Day 3- Tokyo: Shinjuku Gyoen Gardens, Meiji Shrine, Tsukiji Fish market for lunch, Ginza and Akihabara (could eliminate gardens if you think it's too much for the second day in Tokyo)
Day 4- Tokyo/Nikko: daytrip to Toshogu Shrine and Lake Chuzenji
Day 5- Tokyo: Harajuku, Imperial Palace, Asakusa Sensoji Temple, Shibuya crossing
Day 6- Tokyo: Meet a colleague in the morning near Omote-sando station in shibuya. Then to visit the Teamlab borderless Museum in Odaiba area.
Day 7- Nara. Depart in the morning to stay at ryokan overnight.
Day 8- Nara for the day: Kasuga Taisha, Todaiji Temple, Deer park, then head to Kyoto.

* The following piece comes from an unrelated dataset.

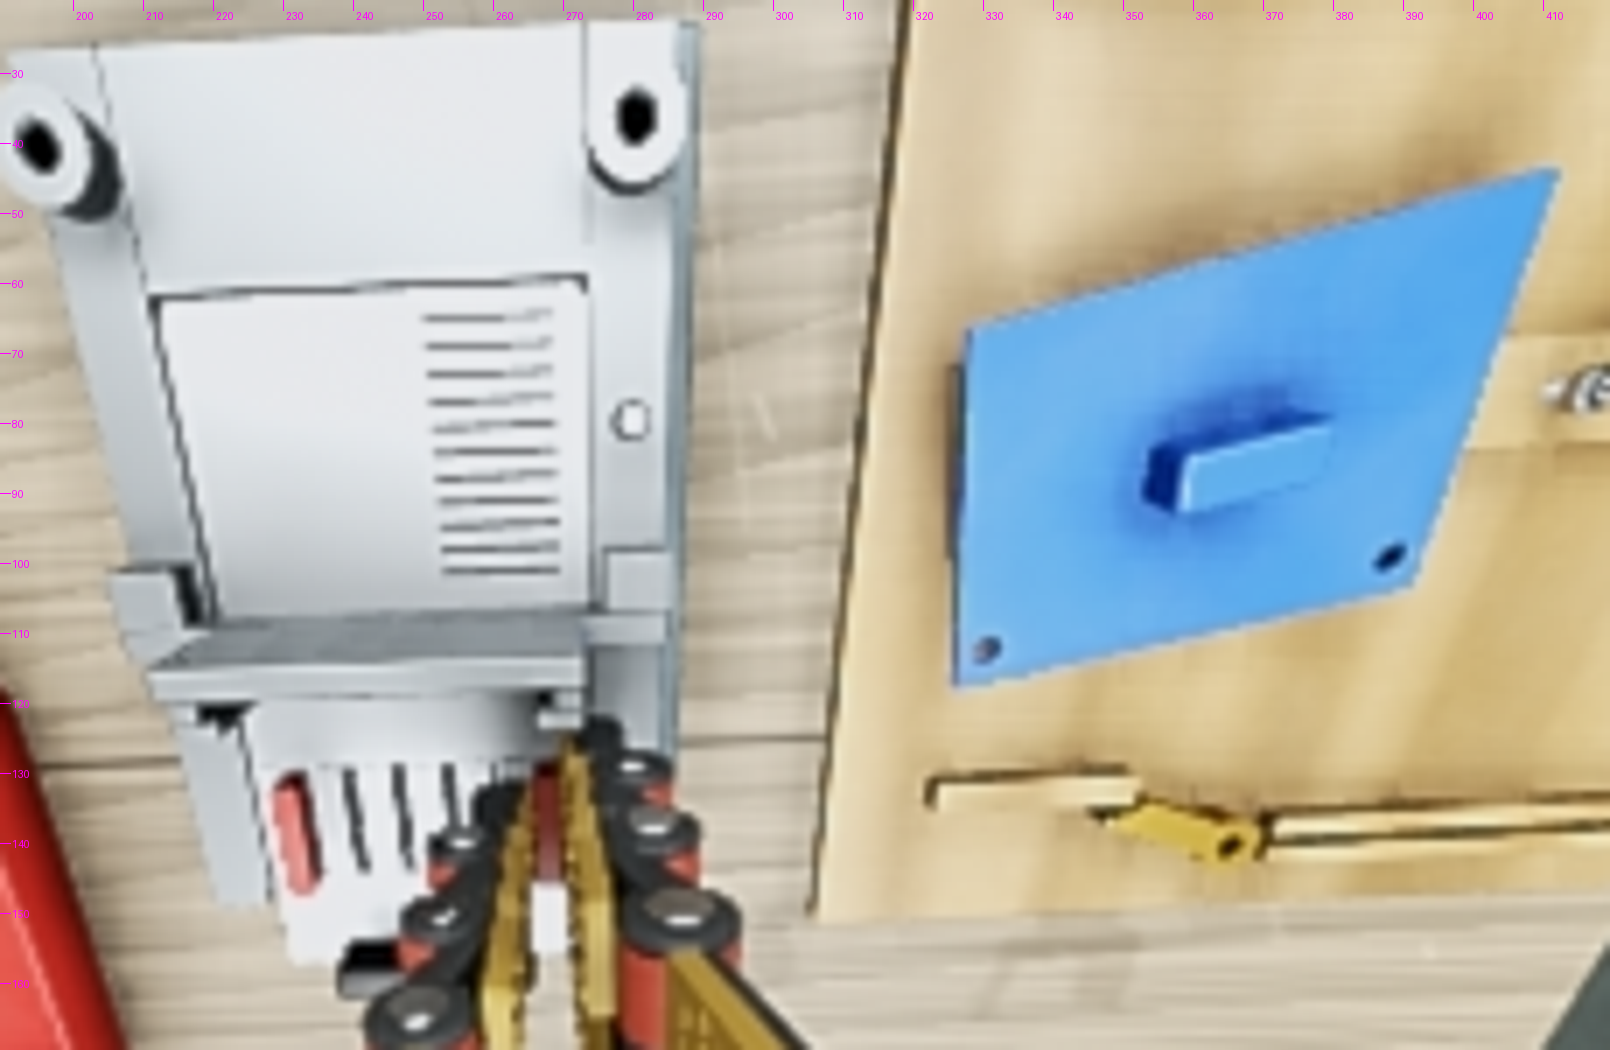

Day 9- Kyoto: Fushimi Inari, Kinkakuji Ryoanji, walk around Higashiyama streets, and Gion District
Day 10- Do a Hozugawa River Cruise, Bike around Arashiyama, Tenryuji Temple
Day 11- Osaka: Umeda Sky building, kokoen Garden and Himeji Castle and walk in Dotonbori district
Day 12- Kyoto: Nijo Castle, Kiyomizu Temple, and hopefully a traditional Tea Ceremony
Day 13- Head back to USA from Kyoto to Tokyo (Narita airport) departs at 5:30pm

So several questions...
A) Am I ok at the Hilton Tokyo Hotel for the places I am traveling to? (there's where I booked) I heard its the boring side of Shinjuku. But after a day of walking, I am not sure if I'd want to be back at the hotel late at night anyhow. Any thoughts? I have a feeling staying near the Tokyo station would be best? near Imperial palace?
B) I have to admit I am overwhelmed with the transit from one place to another. Is googlemaps my friend or hyperdia? I've heard mixed opinions. I want to try to have as much planned as possible.
C) Would JR pass be worth purchasing for us? Or is japanican better?
D) For Nikko, should I purchase Nikko pass? Here is where all these passes confuse me. Or I was thinking if I should get a tour from Viator to save the hassle?
E) Am I seeing too many temples and shrines? Or are all of above worth seeing because they are different?
F) When would you recommend I forward my luggages o the next hotel (if any) or put my luggages in the station locker?

Thank you so much to all. Any information for transportation from Tokyo to Nara. Nara to Kyoto. Kyoto to Narita airport is greatly appreciated!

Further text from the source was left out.